Wednesday, December 26, 2007
Mrs. Bootleg's (Christmas) Booty
Hope everyone had a nice holiday.
My Christmas season didn't really begin in earnest until Christmas Eve. Y'see, I'd spent the previous three weeks giving my last few paychecks directly to the Disney-Pixar Cars conglomerate. The movie came out 18 months ago, but the moi-chandising continues unabated.
How grotesque did it get?
I actually purchased not one, but two unauthorized bootleg(!) Cars toys from eBay depicting characters that aren't even out yet. Trust me…none of you really want to know how much we spent on the boy. Let's just say the amount of swag that Jalen had under the tree was directly proportional to the amount of attention he spent on the first…gift…he…opened.
Jalen's Parents: "Don't you want to open your other presents?"
We thought it would be cool to have him first open the ONE car he wanted more than any other. With camcorder rolling and me handling the still photography, Jalen took his car and left the festive living room to race his toy around circular track of our dining room table.
So, with the knowledge that just $3.99 could've made our son's Christmas, the wife and I proceeded to exchange our own gifts. Here's her haul:
Victoria's Secret Gift Card: The gift card has become the longest-running in-joke of our relationship. I have friends and co-workers, male and female, who can't believe I buy them for anyone other than a casual acquaintance whose birthday I forgot. I buy gift cards now to spite these people. Anyways, Mrs. Bootleg is one of the few women on earth – outside of WWE Diva bra n' panty matches – who insists that her bra n' panty matches, so there ya go. (Hmm, was that clever bit of wordplay worth the revelation of my wife's underwear routine? YES!)
Ann Taylor's Loft Gift Card: See above. Oddly enough, I'd sooner buy draws for Mrs. Bootleg than a blouse (or whatever "shirts for girls" are called these days).
Digital Picture Frame: There was a recent issue of Consumer Reports that featured a story (and product rankings) of this newest gadget fad. Just take the memory card from your digital camera and insert it into the frame. Boom! Instant slideshow for your wall or nightstand. Let's hope this gift doesn't meet the same neglected fate of her 30GB iPod with all of 80 songs.
Ceramic Hair Curlers: Amazingly, this would only be the third most embarrassing gift that I purchased this Christmas. Read on.
Day Spa Gift Card: For years, I'd made the mistake of buying full day-long packages for the wife. In reality, all Mrs. Bootleg sees is a "get out of mothering for free" furlough. I could put $5 on it and she'd still use it as soon as possible, happy to pay the exorbitant difference.
San Diego State Apparel: The wife wanted an SDSU sweatshirt from the Aztec Shop – an official licenser, which means the consumer is paying anywhere from 2-4 times more than you'd expect for a regular ol' red sweatshirt. Why? Cuz it's got "SDSU" across the front in big block letters.

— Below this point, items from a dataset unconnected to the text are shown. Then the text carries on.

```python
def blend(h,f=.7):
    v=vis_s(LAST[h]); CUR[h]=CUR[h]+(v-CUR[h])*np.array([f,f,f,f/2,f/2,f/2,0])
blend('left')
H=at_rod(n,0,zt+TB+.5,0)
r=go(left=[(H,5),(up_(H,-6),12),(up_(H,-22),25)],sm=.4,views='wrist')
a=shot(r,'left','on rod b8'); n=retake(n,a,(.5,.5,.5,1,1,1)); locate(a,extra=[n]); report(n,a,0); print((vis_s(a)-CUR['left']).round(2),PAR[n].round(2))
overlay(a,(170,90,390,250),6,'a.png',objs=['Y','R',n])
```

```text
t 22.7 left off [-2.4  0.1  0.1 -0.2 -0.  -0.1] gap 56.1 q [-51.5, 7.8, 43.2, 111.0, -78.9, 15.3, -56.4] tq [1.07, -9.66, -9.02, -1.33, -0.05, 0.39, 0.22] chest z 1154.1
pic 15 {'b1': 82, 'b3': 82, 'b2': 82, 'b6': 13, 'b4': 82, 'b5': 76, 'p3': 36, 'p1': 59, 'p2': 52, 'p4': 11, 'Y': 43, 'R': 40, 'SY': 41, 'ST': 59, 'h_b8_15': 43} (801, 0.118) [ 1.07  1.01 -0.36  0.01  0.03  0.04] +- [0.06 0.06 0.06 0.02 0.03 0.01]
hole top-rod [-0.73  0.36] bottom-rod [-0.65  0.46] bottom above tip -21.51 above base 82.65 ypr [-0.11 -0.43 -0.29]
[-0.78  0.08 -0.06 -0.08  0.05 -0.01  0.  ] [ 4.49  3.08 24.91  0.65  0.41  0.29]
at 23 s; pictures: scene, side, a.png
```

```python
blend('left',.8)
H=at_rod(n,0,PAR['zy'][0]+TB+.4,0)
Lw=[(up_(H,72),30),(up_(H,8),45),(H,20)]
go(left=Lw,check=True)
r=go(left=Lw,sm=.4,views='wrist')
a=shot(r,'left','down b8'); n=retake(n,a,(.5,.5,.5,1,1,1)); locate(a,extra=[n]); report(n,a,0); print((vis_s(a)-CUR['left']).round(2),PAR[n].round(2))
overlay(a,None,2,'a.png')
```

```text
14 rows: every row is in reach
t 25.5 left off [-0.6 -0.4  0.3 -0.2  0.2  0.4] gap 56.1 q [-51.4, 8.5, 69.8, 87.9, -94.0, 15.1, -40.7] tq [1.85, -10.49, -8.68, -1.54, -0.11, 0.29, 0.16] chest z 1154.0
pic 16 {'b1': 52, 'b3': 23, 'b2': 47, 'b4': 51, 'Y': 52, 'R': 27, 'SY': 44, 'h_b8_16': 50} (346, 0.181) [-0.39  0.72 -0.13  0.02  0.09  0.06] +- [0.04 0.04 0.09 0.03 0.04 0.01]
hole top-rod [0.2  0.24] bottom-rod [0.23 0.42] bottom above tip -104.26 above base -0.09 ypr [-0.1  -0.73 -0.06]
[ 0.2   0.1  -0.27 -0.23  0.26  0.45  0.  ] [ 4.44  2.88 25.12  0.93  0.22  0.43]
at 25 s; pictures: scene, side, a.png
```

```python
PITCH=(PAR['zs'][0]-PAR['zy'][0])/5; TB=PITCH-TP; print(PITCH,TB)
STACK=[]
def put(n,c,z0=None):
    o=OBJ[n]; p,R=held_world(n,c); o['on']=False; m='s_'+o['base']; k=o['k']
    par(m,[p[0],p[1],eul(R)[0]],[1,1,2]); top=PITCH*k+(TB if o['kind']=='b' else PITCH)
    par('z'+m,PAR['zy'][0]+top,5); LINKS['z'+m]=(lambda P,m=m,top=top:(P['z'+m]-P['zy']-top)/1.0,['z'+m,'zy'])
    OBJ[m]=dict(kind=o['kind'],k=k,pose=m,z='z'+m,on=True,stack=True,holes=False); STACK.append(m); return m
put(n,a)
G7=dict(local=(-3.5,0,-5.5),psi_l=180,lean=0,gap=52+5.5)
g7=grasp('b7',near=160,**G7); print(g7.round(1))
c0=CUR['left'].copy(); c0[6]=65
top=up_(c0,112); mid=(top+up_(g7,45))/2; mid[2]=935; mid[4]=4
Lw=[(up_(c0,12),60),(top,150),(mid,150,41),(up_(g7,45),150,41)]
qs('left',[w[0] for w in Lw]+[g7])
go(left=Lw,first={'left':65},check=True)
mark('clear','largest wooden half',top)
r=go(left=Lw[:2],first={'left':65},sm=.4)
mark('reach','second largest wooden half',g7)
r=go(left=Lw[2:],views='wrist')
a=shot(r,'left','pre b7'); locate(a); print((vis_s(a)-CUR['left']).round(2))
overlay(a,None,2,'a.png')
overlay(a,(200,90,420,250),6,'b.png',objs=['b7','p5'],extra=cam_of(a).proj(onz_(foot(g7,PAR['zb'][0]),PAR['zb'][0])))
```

Fortunately, I was able to save $42.95, since the only sweatshirts they had were hoodies (I'm barely able to still pull those off – figuratively and literally, while the wife at three years my senior is officially too old for them). She ended up with a SDSU warm-up suit, instead. For the soccer mom-in-training.
Winnie the Pooh Xmas Ornament: Among the items in an awesome holiday package from That Nick'a Family (which included the clear winner in "Aaron's Favorite Xmas Gift – 2007") were a pair of colorful ornaments. Mrs. Bootleg tried to guilt me by noting that they had bought more for our Christmas tree in one day than I ever had in 100 years of dating/marriage. So, since the wife opted to talk out of turn so brazenly, she sacrificed another gift from me with one for the tree. It could've been jewelry. I hope she's learned her lesson.
Stocking Stuffers: MORE gift cards from assorted vendors and some kind of coconut butter facial wash "sampler" that still cost me $10/container. Doesn't "sample" imply that it's free? When did this change? And, you had to be there when I axed the lady on the sales floor for this item as she tried to sell me the $50 "gift set". Second most embarrassing item I bought this Xmas.
All in all, I'd say she made out like a bandit. And, that's even considering that she made me buy a gift – on her behalf – for the daughter of one of her girlfriends. It was a frilly princess gown from the Enchanted movie that I held under my arm for almost 30 minutes while waiting in line at Toys R Us. Worse than all the tampons and panty liners I've picked up over the years, combined.